BUENOS AIRES — Pouco mais de 12 horas após o Senado ter aprovado, por unanimidade, o pedido do juiz federal Claudio Bonadio para realizar buscas em residências da senadora e ex-presidente Cristina Kirchner (2007-2015), indiciada e alvo de uma investigação por suposta corrupção, uma equipe da Polícia Federal argentina chegou ao apartamento da ex-chefe de Estado, localizado no bairro portenho da Recoleta.
O local aparece mencionado nos já famosos “cadernos de Centeno”, escritos ao longo de dez anos por um ex-chofer do Ministério do Planejamento. No material, em mãos da Justiça, Centeno, atualmente uma testemunha protegida, descreve em detalhes operações de pagamento e recebimento de propinas envolvendo ex-funcionários kirchneristas e empresários relacionados a concessões de obras públicas.
Bonadio trabalha com a hipótese de que durante os governos Kirchner existiu uma associação ilícita formada por altos funcionários do Executivo, do Ministério do Planejamento e empresários privados. Nos últimos dias, mais de 20 empresários foram indiciados e vários aceitaram declarar como arrependidos, na tentativa de obter condenações mais brandas.

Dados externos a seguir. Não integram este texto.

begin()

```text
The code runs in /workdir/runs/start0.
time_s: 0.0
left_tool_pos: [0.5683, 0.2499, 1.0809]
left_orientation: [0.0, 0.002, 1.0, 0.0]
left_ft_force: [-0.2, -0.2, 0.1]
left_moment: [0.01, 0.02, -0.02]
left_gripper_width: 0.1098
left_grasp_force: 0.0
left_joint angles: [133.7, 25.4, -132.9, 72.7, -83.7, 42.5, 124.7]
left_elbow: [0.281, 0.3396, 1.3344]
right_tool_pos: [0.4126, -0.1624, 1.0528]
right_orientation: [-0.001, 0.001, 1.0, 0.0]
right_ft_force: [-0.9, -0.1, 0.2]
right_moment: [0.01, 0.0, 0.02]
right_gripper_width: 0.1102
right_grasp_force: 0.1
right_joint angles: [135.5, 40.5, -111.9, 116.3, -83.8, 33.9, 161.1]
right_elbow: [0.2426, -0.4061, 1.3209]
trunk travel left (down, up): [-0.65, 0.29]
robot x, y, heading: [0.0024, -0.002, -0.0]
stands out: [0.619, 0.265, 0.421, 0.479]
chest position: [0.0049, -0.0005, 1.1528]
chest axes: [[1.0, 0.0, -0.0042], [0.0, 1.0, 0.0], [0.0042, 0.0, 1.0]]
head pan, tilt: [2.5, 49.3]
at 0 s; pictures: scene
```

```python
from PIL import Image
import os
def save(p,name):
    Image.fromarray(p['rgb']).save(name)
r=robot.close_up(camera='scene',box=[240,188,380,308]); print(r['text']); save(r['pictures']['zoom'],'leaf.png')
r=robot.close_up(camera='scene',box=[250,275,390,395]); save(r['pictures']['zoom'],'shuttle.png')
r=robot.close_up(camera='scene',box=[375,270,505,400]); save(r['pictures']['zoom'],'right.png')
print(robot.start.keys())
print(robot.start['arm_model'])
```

Nos cadernos, o ex-chofer assegura ter levado dinheiro ao apartamento dos Kirchner na Recoleta e, também, à residência presidencial de Olivos. Além de agentes da Polícia Federal, chegaram ao lugar testemunhas escolhidas pela Justiça e pesquisadores da Polícia Científica, com uma série de elementos técnicos para vasculhar o apartamento.
Em tom irônico, um dos advogados da ex-presidente, Gregório Dalbón, assegurou que “a esta altura não encontrarão mais nada”.

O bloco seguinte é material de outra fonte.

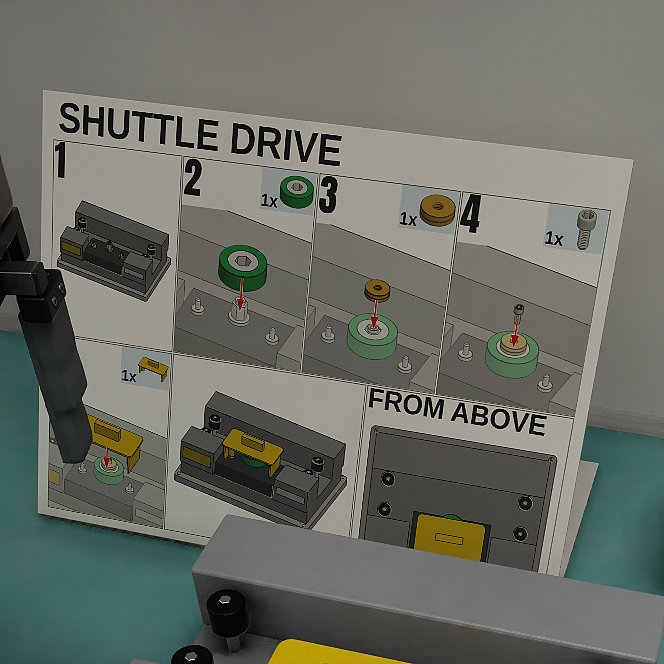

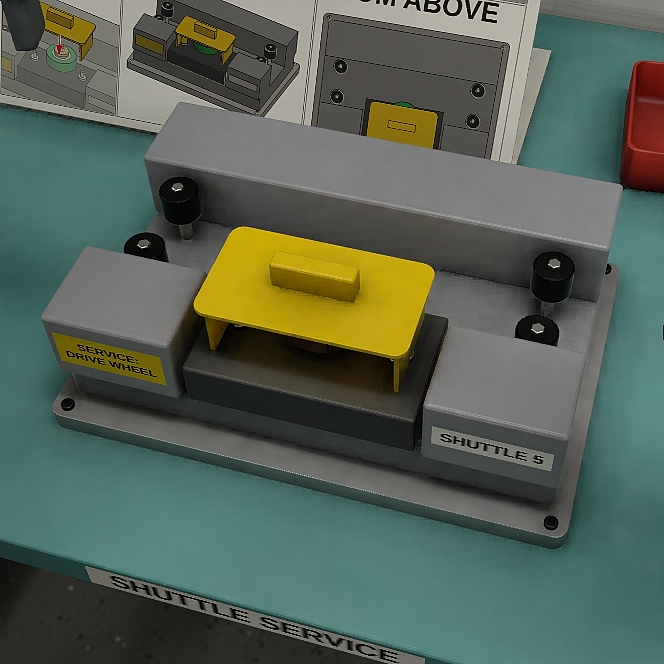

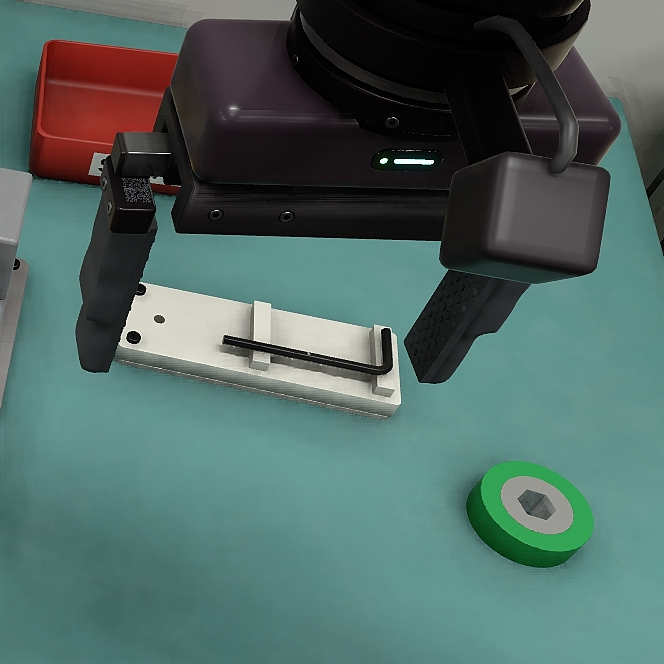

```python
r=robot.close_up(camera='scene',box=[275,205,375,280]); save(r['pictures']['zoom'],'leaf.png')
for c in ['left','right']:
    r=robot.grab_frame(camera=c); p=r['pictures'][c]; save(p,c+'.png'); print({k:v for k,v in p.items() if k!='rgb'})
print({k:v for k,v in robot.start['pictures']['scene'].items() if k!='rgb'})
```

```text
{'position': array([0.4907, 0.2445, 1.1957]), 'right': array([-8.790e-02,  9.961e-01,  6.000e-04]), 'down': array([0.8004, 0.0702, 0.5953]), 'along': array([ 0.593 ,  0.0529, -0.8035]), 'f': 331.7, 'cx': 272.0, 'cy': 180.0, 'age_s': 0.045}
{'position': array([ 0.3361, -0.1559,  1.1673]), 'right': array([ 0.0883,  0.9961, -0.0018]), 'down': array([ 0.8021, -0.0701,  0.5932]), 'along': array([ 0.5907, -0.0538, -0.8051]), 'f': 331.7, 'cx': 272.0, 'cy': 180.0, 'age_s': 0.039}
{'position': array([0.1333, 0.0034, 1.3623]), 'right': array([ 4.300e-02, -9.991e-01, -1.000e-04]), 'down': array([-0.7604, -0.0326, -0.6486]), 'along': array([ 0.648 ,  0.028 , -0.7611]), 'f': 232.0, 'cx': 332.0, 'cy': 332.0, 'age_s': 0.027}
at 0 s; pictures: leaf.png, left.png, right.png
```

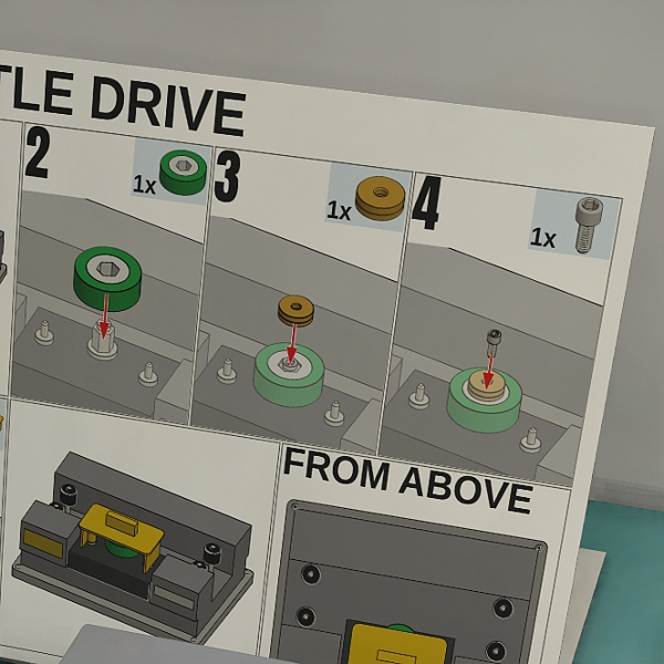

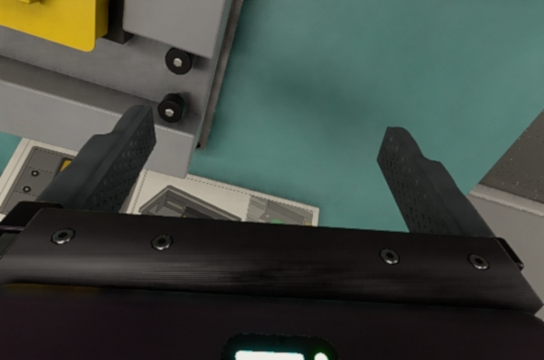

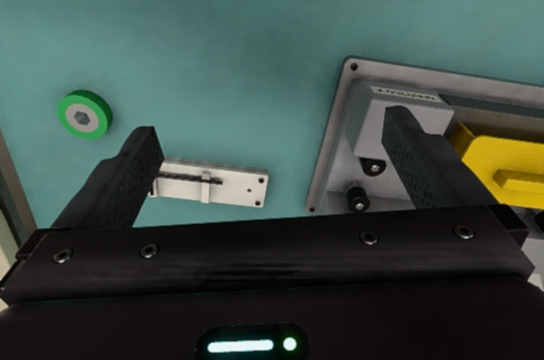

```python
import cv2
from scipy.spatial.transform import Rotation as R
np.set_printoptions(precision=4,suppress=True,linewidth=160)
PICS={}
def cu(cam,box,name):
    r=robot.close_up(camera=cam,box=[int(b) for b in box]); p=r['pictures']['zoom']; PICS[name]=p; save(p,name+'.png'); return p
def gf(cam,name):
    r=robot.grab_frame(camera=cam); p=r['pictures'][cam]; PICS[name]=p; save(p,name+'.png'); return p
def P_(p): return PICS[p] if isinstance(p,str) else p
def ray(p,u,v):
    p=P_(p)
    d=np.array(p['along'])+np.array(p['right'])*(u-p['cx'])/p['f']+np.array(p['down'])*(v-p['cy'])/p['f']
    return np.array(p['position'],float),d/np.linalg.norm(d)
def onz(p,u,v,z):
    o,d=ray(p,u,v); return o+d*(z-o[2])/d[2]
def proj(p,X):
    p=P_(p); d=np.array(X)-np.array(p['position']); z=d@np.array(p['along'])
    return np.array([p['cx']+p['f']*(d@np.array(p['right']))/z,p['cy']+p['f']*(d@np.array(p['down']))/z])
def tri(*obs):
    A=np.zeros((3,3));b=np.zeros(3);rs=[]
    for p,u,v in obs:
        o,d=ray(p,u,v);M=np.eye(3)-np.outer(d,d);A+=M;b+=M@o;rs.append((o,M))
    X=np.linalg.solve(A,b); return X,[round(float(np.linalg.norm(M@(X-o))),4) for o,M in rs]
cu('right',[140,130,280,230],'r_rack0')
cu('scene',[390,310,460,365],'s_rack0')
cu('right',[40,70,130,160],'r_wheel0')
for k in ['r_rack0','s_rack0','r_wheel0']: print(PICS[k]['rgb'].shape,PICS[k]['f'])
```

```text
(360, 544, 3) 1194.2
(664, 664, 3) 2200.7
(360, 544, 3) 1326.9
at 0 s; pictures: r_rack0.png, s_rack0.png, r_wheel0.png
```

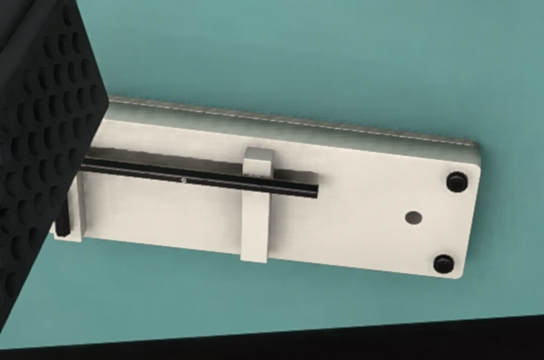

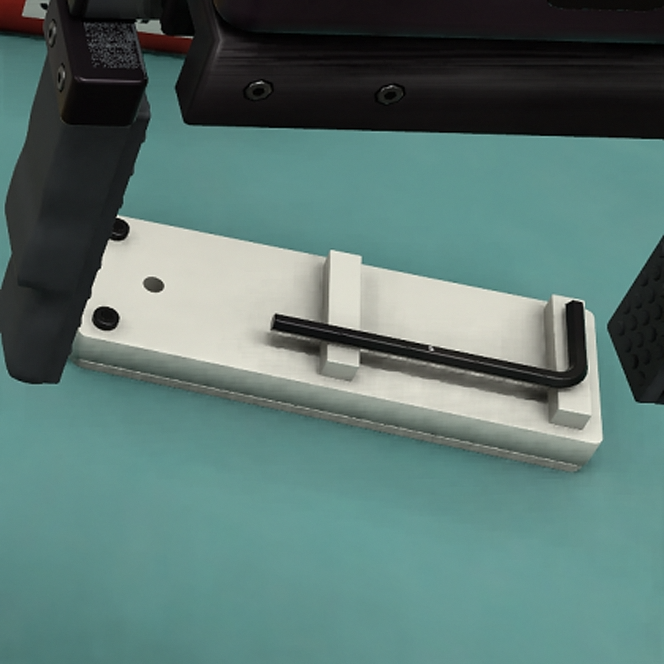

As portas do apartamento foram abertas por outro advogado da senadora, Carlos Beraldi, que acusou Bonadio de cometer atropelos e anunciou que sua cliente denunciará o juiz e pedirá seu julgamento político.
— Aqui não querem encontrar nada, querem, apenas, fazer um show midiático — declarou Beraldo, irritado.

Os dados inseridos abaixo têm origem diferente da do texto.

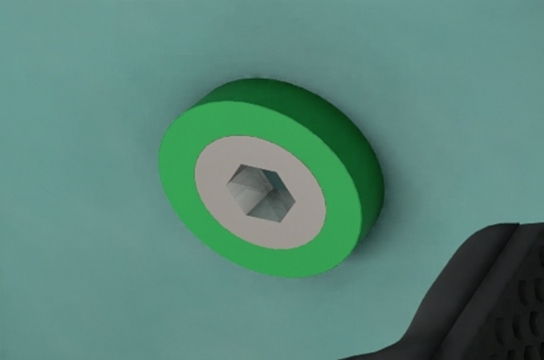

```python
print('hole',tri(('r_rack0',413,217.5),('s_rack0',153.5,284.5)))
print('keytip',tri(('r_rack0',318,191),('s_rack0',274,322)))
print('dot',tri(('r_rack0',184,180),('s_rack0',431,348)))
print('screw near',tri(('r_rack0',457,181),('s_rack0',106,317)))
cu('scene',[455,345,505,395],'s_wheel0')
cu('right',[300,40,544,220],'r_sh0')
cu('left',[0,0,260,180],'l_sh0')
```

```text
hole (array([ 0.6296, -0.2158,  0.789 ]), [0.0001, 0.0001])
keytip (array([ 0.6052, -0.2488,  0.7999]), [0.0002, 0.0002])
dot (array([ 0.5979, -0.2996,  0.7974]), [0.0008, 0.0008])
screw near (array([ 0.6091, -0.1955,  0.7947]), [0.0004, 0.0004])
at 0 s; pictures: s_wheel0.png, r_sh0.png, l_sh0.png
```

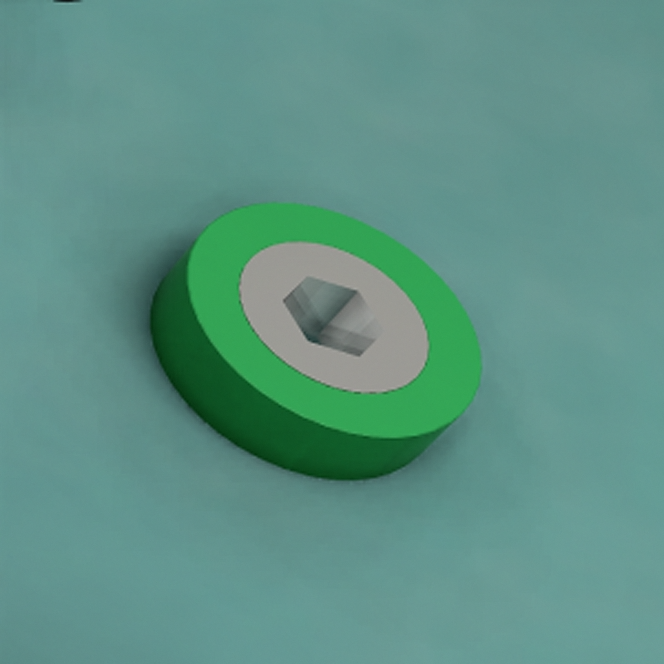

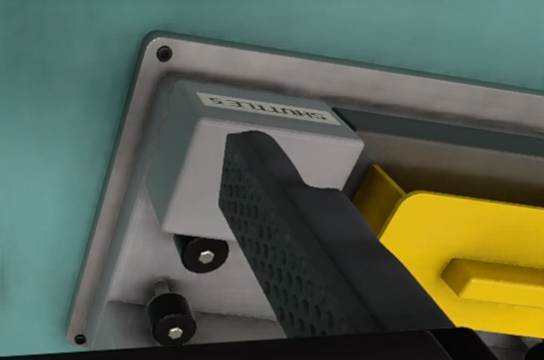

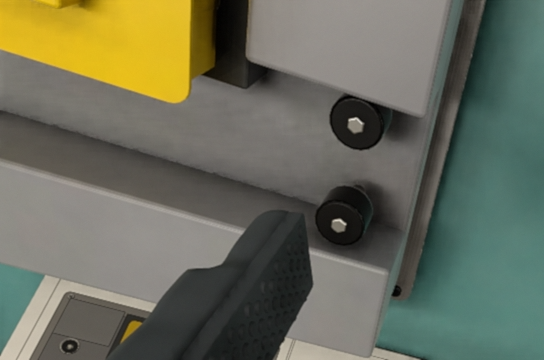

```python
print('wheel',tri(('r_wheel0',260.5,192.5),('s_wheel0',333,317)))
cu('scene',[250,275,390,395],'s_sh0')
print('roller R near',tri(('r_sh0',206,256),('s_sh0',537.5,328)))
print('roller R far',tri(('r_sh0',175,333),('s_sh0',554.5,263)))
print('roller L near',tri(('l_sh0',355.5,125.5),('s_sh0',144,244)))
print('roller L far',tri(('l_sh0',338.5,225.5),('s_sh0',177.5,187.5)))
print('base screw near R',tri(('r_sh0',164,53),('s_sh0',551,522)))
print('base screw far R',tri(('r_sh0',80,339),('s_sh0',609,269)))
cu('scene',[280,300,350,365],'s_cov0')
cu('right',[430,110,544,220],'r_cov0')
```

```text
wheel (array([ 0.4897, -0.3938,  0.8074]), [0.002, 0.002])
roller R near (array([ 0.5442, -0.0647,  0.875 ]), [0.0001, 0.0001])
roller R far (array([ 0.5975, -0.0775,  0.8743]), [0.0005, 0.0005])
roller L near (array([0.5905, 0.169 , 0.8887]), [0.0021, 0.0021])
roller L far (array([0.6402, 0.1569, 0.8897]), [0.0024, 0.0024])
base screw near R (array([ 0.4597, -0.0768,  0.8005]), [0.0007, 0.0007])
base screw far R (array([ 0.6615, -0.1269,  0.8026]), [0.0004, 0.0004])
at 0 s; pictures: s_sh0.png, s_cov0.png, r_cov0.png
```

Cristina, que na véspera votou a favor de dar sinal verde ao pedido de Bonadio, não foi vista no apartamento. Esperam-se, ainda, buscas em imóveis da antiga família presidencial na província de Santa Cruz, terra natal do ex-presidente Néstor Kirchner (2003-2007), falecido em 2010. Segundo Claudio Uberti, ex-funcionário do Ministério do Planejamento atualmente preso e um dos que depôs como arrependido, no dia em que Kirchner morreu havia US$ 60 milhões no apartamento da Recoleta.
Nos cadernos de Centeno o ex-chofer descreve como as propinas eram transportadas em malas e sacolas e levadas, até mesmo, de avião até Santa Cruz.
Num discurso furioso, a senadora aceitou as revistas em suas residências, impondo apenas algumas condições, como a proibição de que meios de comunicação pudessem entrar junto com os policiais. A
nalistas locais avaliaram nesta quinta-feira que o discurso de Cristina da noite de quarta foi claramente o discurso de uma pessoa que já está em campanha para as presidenciais de 2019 e usará as ações de Bonadio para vitimizar-se. De fato, a ex-presidente comparou-se ao ex-presidente Luiz Inácio Lula da Silva e disse que ambos são vítimas de “uma operação regional para fazer desaparecer dirigentes populares”.